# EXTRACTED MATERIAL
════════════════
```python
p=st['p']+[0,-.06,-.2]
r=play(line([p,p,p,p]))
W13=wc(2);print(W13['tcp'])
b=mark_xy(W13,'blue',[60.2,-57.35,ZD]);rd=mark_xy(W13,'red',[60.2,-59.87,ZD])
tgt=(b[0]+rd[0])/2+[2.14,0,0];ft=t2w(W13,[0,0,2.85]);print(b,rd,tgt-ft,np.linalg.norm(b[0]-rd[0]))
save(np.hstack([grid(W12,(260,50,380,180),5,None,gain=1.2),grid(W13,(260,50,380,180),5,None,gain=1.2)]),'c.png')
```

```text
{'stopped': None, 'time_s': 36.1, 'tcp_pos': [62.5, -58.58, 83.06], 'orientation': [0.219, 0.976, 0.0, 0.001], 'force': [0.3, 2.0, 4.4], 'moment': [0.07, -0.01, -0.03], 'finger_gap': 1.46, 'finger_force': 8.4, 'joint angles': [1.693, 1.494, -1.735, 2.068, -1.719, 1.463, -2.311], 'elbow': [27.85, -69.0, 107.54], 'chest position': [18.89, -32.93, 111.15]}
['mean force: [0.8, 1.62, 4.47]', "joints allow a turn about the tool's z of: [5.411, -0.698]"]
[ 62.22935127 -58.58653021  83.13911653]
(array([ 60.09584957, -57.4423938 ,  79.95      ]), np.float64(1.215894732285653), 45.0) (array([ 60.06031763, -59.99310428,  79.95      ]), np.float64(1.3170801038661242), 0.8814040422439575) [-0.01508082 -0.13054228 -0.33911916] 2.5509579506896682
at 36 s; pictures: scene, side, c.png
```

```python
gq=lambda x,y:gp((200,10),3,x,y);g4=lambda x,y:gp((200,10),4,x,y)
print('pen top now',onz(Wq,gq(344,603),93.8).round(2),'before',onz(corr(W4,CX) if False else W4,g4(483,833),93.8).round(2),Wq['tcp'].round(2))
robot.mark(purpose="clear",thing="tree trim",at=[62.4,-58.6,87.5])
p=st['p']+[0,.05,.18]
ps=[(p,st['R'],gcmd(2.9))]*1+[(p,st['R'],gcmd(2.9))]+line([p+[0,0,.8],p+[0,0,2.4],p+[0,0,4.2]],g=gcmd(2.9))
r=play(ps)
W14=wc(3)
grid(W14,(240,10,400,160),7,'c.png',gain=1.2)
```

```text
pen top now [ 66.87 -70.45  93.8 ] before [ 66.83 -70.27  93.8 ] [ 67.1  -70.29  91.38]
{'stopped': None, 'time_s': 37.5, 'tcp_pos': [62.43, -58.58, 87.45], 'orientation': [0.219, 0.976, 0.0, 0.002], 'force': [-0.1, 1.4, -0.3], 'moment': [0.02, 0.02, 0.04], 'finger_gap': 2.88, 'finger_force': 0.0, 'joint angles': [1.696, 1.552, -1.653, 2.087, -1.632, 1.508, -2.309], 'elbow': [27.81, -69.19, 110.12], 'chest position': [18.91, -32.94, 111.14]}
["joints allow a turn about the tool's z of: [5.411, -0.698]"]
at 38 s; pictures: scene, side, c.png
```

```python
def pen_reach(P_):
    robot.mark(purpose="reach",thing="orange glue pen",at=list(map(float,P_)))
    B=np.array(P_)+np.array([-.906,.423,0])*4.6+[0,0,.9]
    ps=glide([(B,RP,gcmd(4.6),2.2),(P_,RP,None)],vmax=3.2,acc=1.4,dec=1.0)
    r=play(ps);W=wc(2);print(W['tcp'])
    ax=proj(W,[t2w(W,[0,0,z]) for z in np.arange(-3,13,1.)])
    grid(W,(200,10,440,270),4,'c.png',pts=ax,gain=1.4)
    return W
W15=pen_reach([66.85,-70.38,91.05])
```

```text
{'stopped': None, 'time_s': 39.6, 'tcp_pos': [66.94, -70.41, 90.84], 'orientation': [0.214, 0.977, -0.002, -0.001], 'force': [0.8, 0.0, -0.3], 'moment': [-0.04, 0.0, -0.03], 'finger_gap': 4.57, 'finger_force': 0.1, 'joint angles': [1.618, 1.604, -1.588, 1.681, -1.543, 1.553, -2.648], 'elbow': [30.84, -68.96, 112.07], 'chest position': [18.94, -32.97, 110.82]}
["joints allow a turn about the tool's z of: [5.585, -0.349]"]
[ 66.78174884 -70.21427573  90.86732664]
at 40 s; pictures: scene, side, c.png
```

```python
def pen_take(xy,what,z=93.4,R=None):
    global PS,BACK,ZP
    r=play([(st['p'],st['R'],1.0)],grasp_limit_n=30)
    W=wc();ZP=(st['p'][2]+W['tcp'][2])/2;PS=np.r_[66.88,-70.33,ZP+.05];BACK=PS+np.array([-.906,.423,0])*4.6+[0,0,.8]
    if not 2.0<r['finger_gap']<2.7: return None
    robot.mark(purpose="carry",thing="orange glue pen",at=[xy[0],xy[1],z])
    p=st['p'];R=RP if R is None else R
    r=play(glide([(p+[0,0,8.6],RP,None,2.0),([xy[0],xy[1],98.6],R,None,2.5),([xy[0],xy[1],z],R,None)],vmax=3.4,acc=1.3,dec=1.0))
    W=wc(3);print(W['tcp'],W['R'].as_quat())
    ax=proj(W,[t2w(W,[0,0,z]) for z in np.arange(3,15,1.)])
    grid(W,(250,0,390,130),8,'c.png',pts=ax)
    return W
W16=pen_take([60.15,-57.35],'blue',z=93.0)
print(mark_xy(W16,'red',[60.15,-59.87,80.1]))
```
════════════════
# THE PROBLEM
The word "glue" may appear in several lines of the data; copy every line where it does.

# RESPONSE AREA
    robot.mark(purpose="reach",thing="orange glue pen",at=list(map(float,P_)))
    robot.mark(purpose="carry",thing="orange glue pen",at=[xy[0],xy[1],z])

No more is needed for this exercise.